Sem órgãos para garantir fiscalização e estabelecer regras de conduta de categorias como médicos, psicólogos e engenheiros, por exemplo, profissionais antiéticos ou com formação precária poderiam atuar livremente, sem risco de punição
A Proposta de Emenda à Constituição (PEC) 108/2019, elaborada pelo governo Bolsonaro, pode levar à extinção dos conselhos profissionais ao definir que a filiação a essas entidades deve ser opcional, diferentemente da exigência atual. Na prática, a PEC levaria a uma redução significativa da arrecadação em anuidades – fonte de receita dos conselhos –, inviabilizando o trabalho de regulação e fiscalização das respectivas atividades, possibilitando que profissionais antiéticos ou com formação precária fiquem livres para atuar. “A proposta ceifa um dos mais importantes instrumentos de defesa da sociedade na fiscalização profissional, com o claro e único propósito de engessar e silenciar as entidades”, avaliou a Ordem dos Advogados do Brasil (OAB).
Conselhos de Medicina, Farmácia, Engenharia, Química, Contabilidade, Administração, Psicologia, além da OAB, estão entre as que seriam afetadas pela PEC 108. O texto altera o artigo 174-A da Constituição, definindo que “a lei não estabelecerá limites ao exercício de atividade profissional ou obrigação de inscrição em conselho profissional”. A proposta do governo também torna as entidades pessoas jurídicas de direito privado. Atualmente elas são enquadradas como de direito público, tendo poder regulamentador e de punição a maus profissionais, assim como a entes governamentais. A justificativa principal para a medida é reduzir a burocracia e estimular a economia.
Sob alegações como “destravar a economia”, Bolsonaro comete mais um golpe contra o cidadão “Sob o manto da liberdade e estímulos econômicos, da racionalização do Estado, bandeiras que também defendemos, [o governo Bolsonaro] quer acabar com um segmento social que tem procuração do Estado para proteger o cidadão. Não é aceitável sequer acreditar que, desregulamentando profissões, o Estado ou o mercado darão conta de conter os abusos cometidos por leigos e uns poucos maus profissionais e empresas contra a população brasileira. Os noticiários informam diariamente o quanto, de maneira geral, o mercado atua para favorecer os próprios interesses”, defendeu o Conselho Federal de Administração (CFA).
A função dos conselhos é submeter os profissionais a uma série de exigências éticas e técnicas, definidas em leis e em regulamentos próprios. Os órgãos têm poder para instaurar processos disciplinares na apuração de responsabilidades e, se necessário, aplicar penas de suspensão e até de exclusão de membros de suas respectivas categorias. Eles também fiscalizam estabelecimentos comerciais em que os profissionais atuam, podendo impor sanções e obrigações.
“Desregulamentar todas essas atribuições é atentar contra o interesse da sociedade. Além disso, desobrigar os profissionais da inscrição em seus respectivos conselhos é apostar na desordem a um custo econômico e social muito alto.
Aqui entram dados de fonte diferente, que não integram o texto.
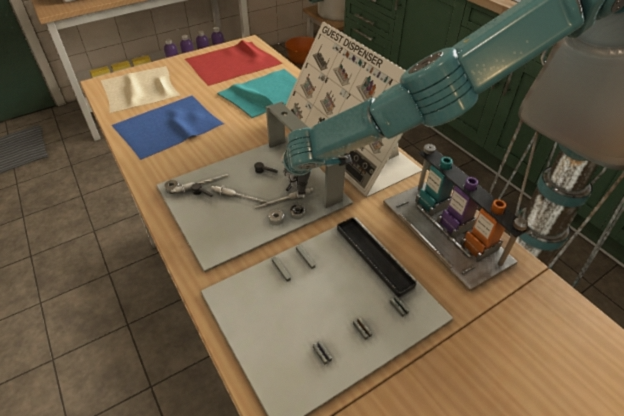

Se hoje já existe uma desvalorização das atividades técnicas em nosso país, com o fim desses órgãos, haverá uma precarização dos serviços, e a insegurança será generalizada”, avaliou o Conselho Federal de Engenharia e Agronomia(Confea).
Alvo de críticas de Bolsonaro, desde o tempo que ele era deputado federal, a OAB avalia que a PEC 108 tem por objetivo enfraquecer um órgão que atua como um “anteparo à força desproporcional do Estado e dos grupos detentores de poder efetivo contra o cidadão comum, individual ou coletivamente”.
“Mas a proposta apresentada pelo governo também significa a tentativa de desmonte de todo um sistema que zela pela qualidade da advocacia. A Ordem é responsável por uma rede protetiva para os advogados, que hoje sofrem as consequências da grave crise econômica que atinge o país – e que não dá sinais de trégua. Da mesma forma, a PEC 108 busca atingir um dos maiores mecanismos de fomento da excelência profissional, que é o Exame de Ordem. Diante da multiplicação sem precedente dos cursos de graduação em Direito, nem sempre amparados nos devidos parâmetros de qualidade, o exame é hoje a forma de garantir o mínimo de qualidade dos profissionais que vão servir à sociedade”, defendeu a OAB.
O vice-presidente do Conselho Federal de Medicina (CFM), Mauro Luiz Britto Ribeiro, afirmou, em entrevista ao jornal O Globo, que a proposta de acabar com a obrigatoriedade de filiação vai levar os conselhos à asfixia financeira. “Se desobrigarem médicos, advogados e outros de se inscreverem nos conselhos vão acabar com o CFM e com a OAB, entre outros”, disse. Ribeiro garantiu que a entidade vai atuar pela rejeição da PEC 108 no Congresso.